Camdenwalla brings to life an important but largely forgotten community initiative, the Camden Monitoring Project, set up in the 1980s in response to racist violence in the north London borough. The volunteer-run network monitored racist incidents and protected the victims, largely Bangladeshi restaurant workers, by providing transport to safety.
The project operated from an office at 60 Hampstead Road, which is now the Camden People’s Theatre. It felt very special to be watching Camdenwalla at the exact location where the action took place, taking site-specific theatre to another level.
Camdenwalla takes place on a single night in 1994, a time of extreme racial tension in Camden, on a typical night that is busy, intense, and filled with drama. Outside, racist mobs are a constant threat, roaming the streets of Camden while the police do little to intervene.

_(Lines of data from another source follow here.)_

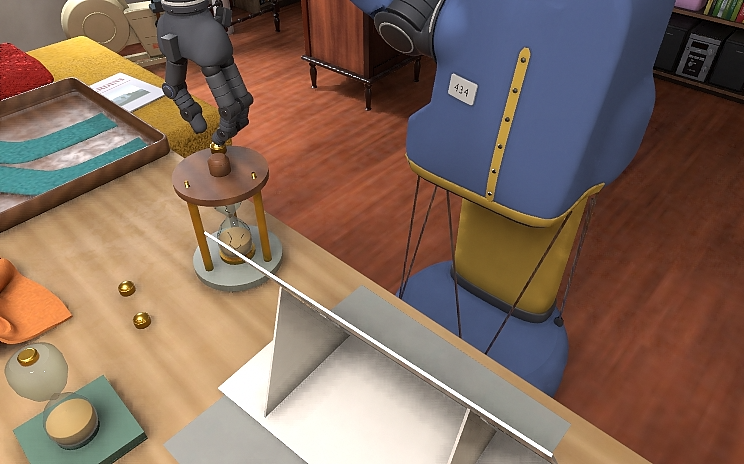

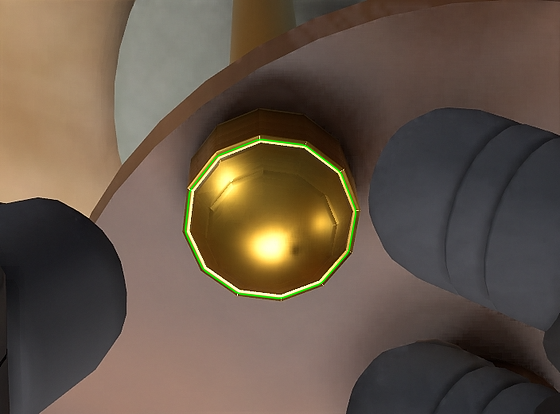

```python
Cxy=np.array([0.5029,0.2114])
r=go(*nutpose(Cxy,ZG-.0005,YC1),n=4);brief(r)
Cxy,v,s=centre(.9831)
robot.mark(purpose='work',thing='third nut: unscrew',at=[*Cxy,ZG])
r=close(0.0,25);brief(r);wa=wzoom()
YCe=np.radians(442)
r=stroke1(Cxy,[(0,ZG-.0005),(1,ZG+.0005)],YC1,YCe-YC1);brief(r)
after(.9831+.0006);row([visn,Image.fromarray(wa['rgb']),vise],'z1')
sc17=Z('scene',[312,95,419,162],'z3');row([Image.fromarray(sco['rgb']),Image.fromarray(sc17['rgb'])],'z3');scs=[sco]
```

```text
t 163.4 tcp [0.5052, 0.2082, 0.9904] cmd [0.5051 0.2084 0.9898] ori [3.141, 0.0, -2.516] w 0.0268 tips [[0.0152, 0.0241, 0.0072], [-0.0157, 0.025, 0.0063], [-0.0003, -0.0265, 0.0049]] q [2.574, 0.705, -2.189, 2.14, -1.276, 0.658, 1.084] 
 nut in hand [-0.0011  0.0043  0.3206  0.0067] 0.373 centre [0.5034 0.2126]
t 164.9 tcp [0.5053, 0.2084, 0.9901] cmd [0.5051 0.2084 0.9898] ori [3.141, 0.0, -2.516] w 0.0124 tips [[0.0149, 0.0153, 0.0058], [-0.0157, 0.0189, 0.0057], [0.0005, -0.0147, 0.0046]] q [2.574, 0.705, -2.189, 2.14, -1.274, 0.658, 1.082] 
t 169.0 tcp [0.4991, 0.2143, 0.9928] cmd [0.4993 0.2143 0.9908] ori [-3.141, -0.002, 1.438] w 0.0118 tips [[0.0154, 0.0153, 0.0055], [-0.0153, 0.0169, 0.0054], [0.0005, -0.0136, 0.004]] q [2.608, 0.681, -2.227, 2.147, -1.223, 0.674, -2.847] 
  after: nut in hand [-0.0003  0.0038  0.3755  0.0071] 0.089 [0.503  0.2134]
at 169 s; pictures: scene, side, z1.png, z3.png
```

Inside the office, middle-aged founding volunteer Muhammad is single-handedly running a helpline, taking ever more urgent calls, sending out rescue vehicles to pick up restaurant workers caught up in the mayhem while trying to get home.
He is joined by his energetic teenage niece Alima, fresh from failing her GCSEs. Muhammad and Alima are polar opposites. He likes Bengali classical music; she likes hip-hop. He is softly spoken and considered; she is loud and brash. He wants to follow procedure, keep records, bear witness; she questions the point of his record-keeping. He believes the police will step in once they are informed; she is convinced they won’t help.

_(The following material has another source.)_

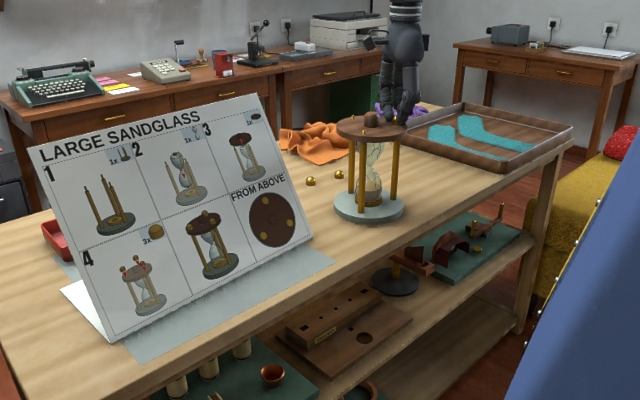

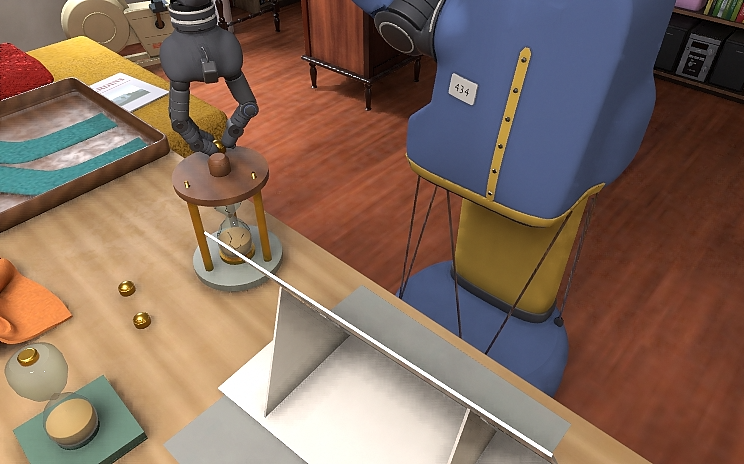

As the evening progresses, we learn that Alima has a distressing backstory. She develops from a flaky adolescent into a woman with strength, power, and purpose, ready to take on the hostile world outside.

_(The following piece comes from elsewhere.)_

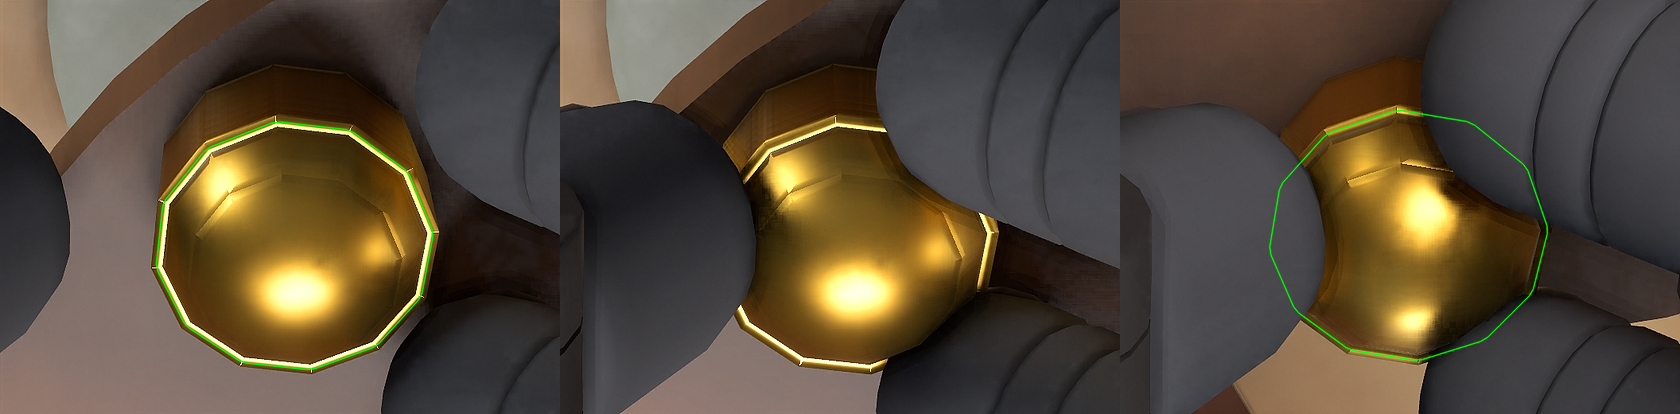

Camdenwalla is the first play by actor Jonny Khan, who also directed. Through his research, listening to community leaders, restaurant workers and residents, he has highlighted an important piece of social and political history. The narrative is peppered with humour, largely provided by the light-hearted generational conflict between Muhammad and Alima. At an hour long, with no interval, Camdenwalla is an exhilarating watch.
Bhasker Patel is superb as Muhammad; his facial expressions, body language and physicality reveal the character’s surface stoicism and growing panic and despair.
Nusrath Tapadar perfectly captures the essence of the fearless, shell-suited, hyperactive teenager who steps up to take on responsibility for her community. She seamlessly switches to playing every other character, including distraught restaurant workers begging for help.
The intimate space of the Camden People’s Theatre gets a 90s office make-under. Battered office chairs, maps, landlines and pagers are the only tools of this essential lifeline. Despite countless applications, the Camden Monitoring Project never received funding. Lighting designer Skylar Turnbull Hurd creates sharp changes in tone between banter and horror, and sound designer Sarah Sayeed adds disturbing audio details that we don’t see.
Camdenwalla is an important play with relevance far beyond the streets of Camden. With racist abuse and violence on the increase across the UK, the performance is a timely reminder of the importance of community action.